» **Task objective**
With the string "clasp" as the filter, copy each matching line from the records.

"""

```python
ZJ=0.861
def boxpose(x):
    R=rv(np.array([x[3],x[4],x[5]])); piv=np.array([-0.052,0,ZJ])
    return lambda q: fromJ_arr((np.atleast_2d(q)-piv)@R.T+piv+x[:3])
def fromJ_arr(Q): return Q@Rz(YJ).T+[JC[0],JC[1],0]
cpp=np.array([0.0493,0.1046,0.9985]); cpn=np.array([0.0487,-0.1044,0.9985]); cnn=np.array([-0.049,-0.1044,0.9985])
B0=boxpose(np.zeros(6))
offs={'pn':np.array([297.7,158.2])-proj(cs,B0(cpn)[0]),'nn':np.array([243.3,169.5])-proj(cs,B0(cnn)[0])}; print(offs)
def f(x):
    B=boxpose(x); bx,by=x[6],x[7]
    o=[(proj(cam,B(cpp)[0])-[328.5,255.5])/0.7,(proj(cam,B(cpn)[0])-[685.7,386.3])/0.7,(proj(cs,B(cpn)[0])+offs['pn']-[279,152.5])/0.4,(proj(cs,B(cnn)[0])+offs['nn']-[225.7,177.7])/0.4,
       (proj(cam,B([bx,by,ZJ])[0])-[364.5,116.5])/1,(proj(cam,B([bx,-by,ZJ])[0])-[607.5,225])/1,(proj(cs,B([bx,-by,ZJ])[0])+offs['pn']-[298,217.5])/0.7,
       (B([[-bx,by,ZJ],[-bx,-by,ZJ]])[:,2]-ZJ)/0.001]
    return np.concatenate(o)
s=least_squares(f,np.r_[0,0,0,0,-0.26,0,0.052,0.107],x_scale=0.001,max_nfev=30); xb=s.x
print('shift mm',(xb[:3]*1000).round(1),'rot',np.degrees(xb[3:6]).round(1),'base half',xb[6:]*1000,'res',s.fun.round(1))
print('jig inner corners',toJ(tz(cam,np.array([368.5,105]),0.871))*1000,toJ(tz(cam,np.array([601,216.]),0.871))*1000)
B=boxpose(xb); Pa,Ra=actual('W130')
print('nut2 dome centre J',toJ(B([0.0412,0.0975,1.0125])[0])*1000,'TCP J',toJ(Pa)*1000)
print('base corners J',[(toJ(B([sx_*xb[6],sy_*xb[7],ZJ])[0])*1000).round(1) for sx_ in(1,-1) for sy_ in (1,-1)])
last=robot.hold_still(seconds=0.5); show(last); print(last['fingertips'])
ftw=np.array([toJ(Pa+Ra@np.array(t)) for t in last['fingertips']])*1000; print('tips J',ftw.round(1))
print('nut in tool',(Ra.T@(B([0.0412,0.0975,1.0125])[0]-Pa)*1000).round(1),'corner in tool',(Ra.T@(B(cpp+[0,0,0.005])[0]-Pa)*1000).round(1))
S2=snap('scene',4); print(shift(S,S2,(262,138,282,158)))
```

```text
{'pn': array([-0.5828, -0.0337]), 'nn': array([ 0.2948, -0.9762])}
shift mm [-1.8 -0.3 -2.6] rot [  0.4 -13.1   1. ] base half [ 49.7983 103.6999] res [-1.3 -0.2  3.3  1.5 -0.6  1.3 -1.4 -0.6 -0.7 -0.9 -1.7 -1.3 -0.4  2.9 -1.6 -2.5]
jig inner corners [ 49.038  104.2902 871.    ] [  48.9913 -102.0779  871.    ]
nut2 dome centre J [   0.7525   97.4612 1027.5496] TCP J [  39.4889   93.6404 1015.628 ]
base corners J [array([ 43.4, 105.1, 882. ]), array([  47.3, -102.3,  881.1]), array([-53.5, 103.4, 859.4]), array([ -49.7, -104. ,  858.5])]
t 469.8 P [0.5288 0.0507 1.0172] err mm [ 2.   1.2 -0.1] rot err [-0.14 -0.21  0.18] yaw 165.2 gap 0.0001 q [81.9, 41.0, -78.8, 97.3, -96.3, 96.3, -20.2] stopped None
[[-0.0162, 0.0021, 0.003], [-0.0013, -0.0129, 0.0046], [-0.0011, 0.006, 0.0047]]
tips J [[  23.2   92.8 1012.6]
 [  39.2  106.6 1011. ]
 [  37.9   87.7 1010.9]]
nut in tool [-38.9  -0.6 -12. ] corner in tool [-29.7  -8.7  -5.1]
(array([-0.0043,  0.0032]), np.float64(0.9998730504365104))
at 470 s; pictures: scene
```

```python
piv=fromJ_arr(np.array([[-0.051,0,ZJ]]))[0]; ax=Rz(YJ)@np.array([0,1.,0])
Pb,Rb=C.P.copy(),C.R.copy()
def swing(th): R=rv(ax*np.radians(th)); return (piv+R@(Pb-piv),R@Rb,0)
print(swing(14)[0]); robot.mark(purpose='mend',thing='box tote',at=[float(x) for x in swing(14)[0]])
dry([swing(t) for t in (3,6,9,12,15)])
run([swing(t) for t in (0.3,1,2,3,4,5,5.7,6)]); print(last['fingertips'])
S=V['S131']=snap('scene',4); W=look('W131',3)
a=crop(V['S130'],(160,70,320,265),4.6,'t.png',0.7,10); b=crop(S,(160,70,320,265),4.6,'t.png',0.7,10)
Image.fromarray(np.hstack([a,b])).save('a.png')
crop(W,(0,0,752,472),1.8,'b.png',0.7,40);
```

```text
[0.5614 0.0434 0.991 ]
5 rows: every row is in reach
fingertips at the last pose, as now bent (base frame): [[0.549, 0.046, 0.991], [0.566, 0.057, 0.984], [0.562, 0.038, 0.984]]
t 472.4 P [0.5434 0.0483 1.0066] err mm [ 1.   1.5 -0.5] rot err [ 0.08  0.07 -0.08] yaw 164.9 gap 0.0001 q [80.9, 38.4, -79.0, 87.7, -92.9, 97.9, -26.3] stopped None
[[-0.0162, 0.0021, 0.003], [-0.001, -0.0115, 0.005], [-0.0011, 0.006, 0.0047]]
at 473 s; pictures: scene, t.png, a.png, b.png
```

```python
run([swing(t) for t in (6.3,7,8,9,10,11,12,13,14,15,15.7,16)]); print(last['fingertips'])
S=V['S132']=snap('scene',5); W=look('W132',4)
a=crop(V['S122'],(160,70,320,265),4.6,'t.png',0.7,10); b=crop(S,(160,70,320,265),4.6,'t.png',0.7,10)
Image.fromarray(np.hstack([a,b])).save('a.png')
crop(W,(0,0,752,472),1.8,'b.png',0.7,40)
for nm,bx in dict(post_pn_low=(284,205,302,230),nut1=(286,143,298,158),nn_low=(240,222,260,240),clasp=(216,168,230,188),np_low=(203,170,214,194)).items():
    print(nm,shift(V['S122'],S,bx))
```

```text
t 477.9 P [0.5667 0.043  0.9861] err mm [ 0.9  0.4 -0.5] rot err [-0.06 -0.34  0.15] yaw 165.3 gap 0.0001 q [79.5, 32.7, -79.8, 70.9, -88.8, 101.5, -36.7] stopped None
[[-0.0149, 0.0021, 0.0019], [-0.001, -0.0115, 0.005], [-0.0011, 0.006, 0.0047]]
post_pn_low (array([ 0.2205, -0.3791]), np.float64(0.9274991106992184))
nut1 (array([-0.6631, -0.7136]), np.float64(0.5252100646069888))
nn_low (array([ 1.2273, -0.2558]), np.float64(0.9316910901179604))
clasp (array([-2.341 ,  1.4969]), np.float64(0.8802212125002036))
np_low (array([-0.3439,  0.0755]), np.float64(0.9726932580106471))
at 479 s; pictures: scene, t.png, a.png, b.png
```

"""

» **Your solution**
for nm,bx in dict(post_pn_low=(284,205,302,230),nut1=(286,143,298,158),nn_low=(240,222,260,240),clasp=(216,168,230,188),np_low=(203,170,214,194)).items():
clasp (array([-2.341 ,  1.4969]), np.float64(0.8802212125002036))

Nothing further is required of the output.